According to Zoppi, recent research shows the importance of IL-6 signaling between tissues, especially those involved in blood sugar control. For example, IL-6 sends signals from muscles to organs such as the liver and hypothalamus.
To test their hypothesis, the researchers repeated the initial experiments, observing that when a pharmacological inhibitor of IL-6 was added to the culture medium, the protective effects of exercise were abolished.
To reinforce the results, the group used “knockout” mice, which had been genetically modified not to express IL-6. They were submitted to training. After two months, islets from the sedentary control animals were treated in the same way as before, with serum from trained IL-6 knockout mice.
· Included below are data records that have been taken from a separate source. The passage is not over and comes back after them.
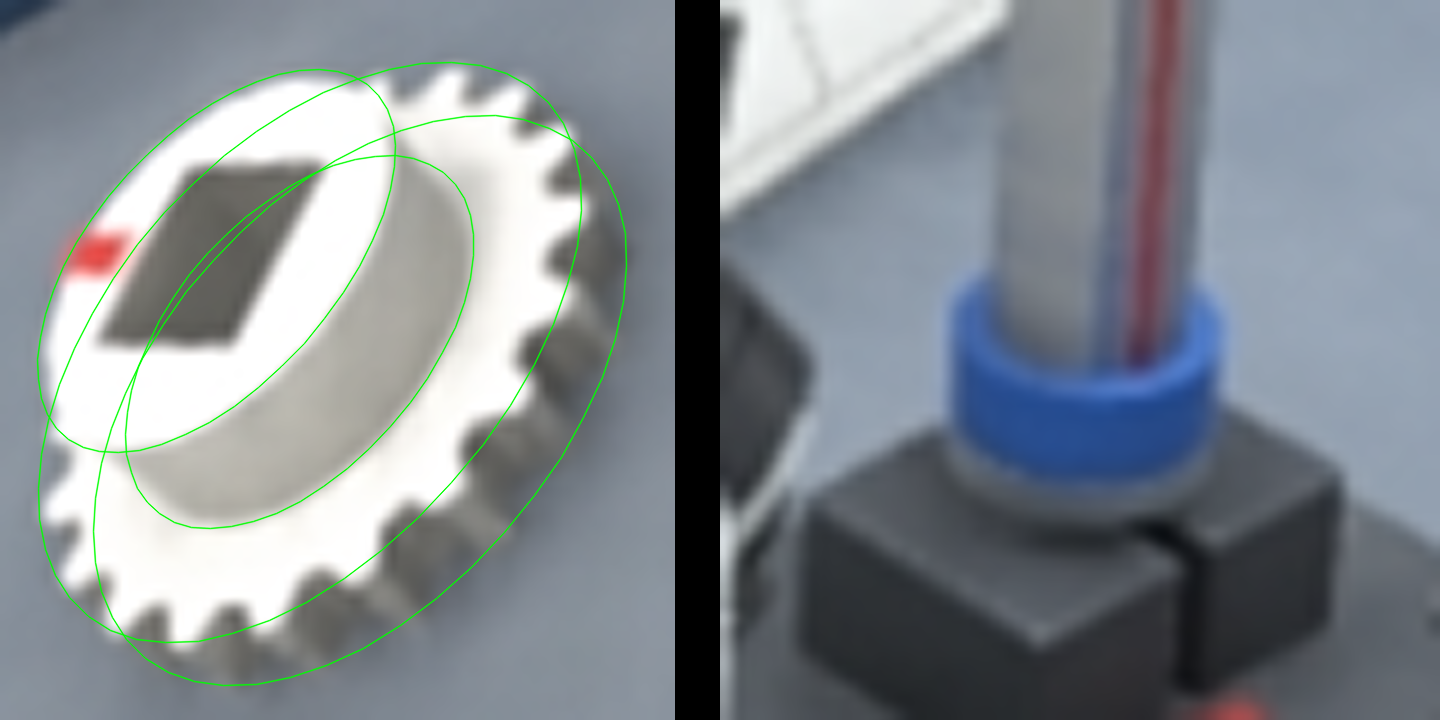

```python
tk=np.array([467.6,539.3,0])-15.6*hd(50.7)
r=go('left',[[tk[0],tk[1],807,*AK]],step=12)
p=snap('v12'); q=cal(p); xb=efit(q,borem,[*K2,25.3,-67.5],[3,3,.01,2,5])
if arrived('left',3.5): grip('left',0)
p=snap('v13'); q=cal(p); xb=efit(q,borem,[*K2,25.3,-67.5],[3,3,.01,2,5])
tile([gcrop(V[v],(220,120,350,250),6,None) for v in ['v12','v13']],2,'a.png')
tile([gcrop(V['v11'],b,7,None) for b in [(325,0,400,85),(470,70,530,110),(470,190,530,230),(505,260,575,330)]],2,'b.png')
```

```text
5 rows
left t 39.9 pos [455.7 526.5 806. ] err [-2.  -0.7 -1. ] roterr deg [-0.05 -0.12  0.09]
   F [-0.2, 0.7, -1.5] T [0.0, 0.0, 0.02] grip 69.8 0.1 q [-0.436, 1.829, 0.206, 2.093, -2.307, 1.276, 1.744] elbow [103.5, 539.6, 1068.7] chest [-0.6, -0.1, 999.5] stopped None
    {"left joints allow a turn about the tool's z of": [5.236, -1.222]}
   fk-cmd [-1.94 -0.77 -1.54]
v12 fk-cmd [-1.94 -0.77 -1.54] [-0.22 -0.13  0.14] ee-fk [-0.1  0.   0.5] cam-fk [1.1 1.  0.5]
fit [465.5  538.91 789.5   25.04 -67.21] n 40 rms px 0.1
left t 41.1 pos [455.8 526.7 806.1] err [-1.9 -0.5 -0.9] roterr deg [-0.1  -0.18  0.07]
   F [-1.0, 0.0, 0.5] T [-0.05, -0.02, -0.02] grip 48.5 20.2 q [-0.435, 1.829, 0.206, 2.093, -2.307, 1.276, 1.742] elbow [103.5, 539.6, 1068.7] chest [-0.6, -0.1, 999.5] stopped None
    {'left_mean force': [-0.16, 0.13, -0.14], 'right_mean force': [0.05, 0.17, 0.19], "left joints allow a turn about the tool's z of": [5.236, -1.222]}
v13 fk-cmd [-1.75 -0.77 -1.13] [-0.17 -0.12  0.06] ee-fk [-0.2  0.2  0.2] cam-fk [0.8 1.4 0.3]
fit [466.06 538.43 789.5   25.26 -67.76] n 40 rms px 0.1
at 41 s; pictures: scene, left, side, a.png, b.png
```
“We repeated the same experiment, and in this case physical exercise didn’t have any protective effect on beta cells,” Zoppi said.
New drugs
De Paula is currently performing experiments with islets from human donors at Brussels Free University’s Laboratory of Experimental Medicine in Belgium, with the aim of trying to repeat the results observed in mice, and the UNICAMP group is planning a study to prospect for molecules capable of activating the same IL-6 signaling pathway in the pancreas.
“I believe we won’t be able to use IL-6 directly for treatment because it acts in several ways and can be anti-inflammatory or proinflammatory, depending on the context. Perhaps we’ll find an analogue with therapeutic effects,” Zoppi said.
The research is being conducted within the ambit of the Thematic Project “Molecular mechanisms involved in the dysfunction and death of pancreatic beta cells in Diabetes Mellitus: strategies for the prevention of islet dysfunction and for islet mass recuperation in different cellular and animal models,” coordinated by Boschero.